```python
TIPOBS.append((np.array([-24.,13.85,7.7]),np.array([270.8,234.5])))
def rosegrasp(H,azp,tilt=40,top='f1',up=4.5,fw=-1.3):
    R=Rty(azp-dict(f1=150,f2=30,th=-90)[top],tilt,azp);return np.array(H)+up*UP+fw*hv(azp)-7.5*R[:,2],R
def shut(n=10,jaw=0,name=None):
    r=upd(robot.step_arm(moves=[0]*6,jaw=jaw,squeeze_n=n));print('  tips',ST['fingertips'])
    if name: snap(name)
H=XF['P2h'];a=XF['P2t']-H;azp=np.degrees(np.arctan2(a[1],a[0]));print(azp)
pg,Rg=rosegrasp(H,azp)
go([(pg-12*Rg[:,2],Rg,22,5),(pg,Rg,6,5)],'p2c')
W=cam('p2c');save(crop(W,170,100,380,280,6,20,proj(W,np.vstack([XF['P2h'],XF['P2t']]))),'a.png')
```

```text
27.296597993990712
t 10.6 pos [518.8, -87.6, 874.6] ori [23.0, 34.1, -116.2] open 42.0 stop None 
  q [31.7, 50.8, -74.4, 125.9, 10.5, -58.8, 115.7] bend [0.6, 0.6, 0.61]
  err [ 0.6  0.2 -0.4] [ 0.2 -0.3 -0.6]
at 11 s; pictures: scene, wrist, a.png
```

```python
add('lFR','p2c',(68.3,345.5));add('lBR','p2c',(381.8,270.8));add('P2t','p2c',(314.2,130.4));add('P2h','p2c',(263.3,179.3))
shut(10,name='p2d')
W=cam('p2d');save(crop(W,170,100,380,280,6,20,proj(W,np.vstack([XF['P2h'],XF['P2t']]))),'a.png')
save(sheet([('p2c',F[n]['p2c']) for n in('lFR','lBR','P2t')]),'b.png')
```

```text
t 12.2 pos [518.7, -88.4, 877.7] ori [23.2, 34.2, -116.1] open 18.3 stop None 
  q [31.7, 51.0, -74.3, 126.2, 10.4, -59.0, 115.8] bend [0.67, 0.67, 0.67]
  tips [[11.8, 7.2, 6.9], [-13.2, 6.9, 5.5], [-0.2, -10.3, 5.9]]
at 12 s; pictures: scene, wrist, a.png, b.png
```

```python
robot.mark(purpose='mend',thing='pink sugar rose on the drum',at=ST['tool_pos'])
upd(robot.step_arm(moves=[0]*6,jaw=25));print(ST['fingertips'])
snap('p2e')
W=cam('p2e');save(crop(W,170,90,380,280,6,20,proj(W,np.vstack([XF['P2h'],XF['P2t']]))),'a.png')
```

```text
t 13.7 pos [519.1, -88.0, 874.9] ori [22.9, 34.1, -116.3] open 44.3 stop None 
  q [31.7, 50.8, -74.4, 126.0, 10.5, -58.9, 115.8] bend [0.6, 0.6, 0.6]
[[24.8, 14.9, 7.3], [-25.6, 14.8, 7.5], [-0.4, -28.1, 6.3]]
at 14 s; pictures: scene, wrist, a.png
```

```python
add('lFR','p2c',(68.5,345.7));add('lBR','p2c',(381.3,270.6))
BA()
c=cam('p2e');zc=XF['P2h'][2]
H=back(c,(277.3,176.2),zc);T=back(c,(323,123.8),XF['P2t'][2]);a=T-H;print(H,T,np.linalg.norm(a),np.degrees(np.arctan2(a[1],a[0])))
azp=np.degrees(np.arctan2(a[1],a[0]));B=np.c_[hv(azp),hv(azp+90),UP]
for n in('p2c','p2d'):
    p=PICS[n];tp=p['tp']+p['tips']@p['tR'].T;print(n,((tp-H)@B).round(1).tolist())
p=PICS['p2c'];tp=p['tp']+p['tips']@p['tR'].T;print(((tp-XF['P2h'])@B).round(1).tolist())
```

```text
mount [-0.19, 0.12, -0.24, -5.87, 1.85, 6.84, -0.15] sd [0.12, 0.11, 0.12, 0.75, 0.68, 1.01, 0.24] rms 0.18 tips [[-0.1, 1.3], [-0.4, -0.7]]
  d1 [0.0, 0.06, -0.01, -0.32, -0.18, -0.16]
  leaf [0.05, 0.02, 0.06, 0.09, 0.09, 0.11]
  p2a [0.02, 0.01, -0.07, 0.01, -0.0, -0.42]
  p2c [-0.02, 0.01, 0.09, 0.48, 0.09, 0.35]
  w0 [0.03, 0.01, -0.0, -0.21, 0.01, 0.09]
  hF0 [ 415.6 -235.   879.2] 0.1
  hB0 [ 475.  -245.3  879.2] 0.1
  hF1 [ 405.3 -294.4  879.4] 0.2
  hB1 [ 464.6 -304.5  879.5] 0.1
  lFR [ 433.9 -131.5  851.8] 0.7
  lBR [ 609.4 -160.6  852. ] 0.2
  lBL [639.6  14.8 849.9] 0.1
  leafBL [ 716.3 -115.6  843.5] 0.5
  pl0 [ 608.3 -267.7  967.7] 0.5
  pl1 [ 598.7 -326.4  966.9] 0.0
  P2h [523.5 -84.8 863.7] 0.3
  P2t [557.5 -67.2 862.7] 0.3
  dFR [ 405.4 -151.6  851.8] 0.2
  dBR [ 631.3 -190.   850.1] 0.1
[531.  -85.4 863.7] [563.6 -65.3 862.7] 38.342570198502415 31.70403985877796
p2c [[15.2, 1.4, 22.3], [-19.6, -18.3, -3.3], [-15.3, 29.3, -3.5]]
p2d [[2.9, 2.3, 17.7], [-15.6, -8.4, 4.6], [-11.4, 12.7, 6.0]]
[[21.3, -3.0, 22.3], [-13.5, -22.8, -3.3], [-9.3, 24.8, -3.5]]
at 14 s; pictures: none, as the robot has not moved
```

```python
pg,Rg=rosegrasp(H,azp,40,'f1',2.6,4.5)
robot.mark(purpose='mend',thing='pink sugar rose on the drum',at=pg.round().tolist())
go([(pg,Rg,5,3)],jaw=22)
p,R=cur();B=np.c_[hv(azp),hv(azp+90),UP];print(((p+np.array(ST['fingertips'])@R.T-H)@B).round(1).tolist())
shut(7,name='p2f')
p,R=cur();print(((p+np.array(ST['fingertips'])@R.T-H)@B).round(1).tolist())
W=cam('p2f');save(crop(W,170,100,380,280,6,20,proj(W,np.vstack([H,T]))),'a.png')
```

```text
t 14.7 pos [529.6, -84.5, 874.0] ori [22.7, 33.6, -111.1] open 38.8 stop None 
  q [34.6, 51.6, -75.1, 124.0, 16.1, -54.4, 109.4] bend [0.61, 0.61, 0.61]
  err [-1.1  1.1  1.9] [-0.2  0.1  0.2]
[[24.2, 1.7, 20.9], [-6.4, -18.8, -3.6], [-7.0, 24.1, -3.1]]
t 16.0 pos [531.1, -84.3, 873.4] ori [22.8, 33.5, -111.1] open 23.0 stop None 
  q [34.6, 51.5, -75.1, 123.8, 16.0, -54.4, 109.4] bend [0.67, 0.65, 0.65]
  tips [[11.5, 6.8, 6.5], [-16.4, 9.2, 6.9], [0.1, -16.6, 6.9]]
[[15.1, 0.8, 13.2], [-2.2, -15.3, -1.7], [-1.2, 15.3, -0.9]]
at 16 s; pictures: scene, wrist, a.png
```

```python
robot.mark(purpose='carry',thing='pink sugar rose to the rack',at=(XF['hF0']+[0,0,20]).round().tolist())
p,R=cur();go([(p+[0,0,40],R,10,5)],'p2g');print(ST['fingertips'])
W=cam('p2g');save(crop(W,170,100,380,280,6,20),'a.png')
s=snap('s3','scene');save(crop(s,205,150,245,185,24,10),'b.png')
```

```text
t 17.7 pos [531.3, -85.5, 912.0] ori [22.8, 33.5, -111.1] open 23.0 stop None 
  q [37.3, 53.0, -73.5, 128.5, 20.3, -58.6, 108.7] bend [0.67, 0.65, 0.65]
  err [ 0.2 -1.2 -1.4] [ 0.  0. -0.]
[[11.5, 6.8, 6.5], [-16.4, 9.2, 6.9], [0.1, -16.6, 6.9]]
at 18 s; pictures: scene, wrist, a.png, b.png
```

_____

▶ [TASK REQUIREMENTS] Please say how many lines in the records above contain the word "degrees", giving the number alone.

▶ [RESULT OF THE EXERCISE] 3